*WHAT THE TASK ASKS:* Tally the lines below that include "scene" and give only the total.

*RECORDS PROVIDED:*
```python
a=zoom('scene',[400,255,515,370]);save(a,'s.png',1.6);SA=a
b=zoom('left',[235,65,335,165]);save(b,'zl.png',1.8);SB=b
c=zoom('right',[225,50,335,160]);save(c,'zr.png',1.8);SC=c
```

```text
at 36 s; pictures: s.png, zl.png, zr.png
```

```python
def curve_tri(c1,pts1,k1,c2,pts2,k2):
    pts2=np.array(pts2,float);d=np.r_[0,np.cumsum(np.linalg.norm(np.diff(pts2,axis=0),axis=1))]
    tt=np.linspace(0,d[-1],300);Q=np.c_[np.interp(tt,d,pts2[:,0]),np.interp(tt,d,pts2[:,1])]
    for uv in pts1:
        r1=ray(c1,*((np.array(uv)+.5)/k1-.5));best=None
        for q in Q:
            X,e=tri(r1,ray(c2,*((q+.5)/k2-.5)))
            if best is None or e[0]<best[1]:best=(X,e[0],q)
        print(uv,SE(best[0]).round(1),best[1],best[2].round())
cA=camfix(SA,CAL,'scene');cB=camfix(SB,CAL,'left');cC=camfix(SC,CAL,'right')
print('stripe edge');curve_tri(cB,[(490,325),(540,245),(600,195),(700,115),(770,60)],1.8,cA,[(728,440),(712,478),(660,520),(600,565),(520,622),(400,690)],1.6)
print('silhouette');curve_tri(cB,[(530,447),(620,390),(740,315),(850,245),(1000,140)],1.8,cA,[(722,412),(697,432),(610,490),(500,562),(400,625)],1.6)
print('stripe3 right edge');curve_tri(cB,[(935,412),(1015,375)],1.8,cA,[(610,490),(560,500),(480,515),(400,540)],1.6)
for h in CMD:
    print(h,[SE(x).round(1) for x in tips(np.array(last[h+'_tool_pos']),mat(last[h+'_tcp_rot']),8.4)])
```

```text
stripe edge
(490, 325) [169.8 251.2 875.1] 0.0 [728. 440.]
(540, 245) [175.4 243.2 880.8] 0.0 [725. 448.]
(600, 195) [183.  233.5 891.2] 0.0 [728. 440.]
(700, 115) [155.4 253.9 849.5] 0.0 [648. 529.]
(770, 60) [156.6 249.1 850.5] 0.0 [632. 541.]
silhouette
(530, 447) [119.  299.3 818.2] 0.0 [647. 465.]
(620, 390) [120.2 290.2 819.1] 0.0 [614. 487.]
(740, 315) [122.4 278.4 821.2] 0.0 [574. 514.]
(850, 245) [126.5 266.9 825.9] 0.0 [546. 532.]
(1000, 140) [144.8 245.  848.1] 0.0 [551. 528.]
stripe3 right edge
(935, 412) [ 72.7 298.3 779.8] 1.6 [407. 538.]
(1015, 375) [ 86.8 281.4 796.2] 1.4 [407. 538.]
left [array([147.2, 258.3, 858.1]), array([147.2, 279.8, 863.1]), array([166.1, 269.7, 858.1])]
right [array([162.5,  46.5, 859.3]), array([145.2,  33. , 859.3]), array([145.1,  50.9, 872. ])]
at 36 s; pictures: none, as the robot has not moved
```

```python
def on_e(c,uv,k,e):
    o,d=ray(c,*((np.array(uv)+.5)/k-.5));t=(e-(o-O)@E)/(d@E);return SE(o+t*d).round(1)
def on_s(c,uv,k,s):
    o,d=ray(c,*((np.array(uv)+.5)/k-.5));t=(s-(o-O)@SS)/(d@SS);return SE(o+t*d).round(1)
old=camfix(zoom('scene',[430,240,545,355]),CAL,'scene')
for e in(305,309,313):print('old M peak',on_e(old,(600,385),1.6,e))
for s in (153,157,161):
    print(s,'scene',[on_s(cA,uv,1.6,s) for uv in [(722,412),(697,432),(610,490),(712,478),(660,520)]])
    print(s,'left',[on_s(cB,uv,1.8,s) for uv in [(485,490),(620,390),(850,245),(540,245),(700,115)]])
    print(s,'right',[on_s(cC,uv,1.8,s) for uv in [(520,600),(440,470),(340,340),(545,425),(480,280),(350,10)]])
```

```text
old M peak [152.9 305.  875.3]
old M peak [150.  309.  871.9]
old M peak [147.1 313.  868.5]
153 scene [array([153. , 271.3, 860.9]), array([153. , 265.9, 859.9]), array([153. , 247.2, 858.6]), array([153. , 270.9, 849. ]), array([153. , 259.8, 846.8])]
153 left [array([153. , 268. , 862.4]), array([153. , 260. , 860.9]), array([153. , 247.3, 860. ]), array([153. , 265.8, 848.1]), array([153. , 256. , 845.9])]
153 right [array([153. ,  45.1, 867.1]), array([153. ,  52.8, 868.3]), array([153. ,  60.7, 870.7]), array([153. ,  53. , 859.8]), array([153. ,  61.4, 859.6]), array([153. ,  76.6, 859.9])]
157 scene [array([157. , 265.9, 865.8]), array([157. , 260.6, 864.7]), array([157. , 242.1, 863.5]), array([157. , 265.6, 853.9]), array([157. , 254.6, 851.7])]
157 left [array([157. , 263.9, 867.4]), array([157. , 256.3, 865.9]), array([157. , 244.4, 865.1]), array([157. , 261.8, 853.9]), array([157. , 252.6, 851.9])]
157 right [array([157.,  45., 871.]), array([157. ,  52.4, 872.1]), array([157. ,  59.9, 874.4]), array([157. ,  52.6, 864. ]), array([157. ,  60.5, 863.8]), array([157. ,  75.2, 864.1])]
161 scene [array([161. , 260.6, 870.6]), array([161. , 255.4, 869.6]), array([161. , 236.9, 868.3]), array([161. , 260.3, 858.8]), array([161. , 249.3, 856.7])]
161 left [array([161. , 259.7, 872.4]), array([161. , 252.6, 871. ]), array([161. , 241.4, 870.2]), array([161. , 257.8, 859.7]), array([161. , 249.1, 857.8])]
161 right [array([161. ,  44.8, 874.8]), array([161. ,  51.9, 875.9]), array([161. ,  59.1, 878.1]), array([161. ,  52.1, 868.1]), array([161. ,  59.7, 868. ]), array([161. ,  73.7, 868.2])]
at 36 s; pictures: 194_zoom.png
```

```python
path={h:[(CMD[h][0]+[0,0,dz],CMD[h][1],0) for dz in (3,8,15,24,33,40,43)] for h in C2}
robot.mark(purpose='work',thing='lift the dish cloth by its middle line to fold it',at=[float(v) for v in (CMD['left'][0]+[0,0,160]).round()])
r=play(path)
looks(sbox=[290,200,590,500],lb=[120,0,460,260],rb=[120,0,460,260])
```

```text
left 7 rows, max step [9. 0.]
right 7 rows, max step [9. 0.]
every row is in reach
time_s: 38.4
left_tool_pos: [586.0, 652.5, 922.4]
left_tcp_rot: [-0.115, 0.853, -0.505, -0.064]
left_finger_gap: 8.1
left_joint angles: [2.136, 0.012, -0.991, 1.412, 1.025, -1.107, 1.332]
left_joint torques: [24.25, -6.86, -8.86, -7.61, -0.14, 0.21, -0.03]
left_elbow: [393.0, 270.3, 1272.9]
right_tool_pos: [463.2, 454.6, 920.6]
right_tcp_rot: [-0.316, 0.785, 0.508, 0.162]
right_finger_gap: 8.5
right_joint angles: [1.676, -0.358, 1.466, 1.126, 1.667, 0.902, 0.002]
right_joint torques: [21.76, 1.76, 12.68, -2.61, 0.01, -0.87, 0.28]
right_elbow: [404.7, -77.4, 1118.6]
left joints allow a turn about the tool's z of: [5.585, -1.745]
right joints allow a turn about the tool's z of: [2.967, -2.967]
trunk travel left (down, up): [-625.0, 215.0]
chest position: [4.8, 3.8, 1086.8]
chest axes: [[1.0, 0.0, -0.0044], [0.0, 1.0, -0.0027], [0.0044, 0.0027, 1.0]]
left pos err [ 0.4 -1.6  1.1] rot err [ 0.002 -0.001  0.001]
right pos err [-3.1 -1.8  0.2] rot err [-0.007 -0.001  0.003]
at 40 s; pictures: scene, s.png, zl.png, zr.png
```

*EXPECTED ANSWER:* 8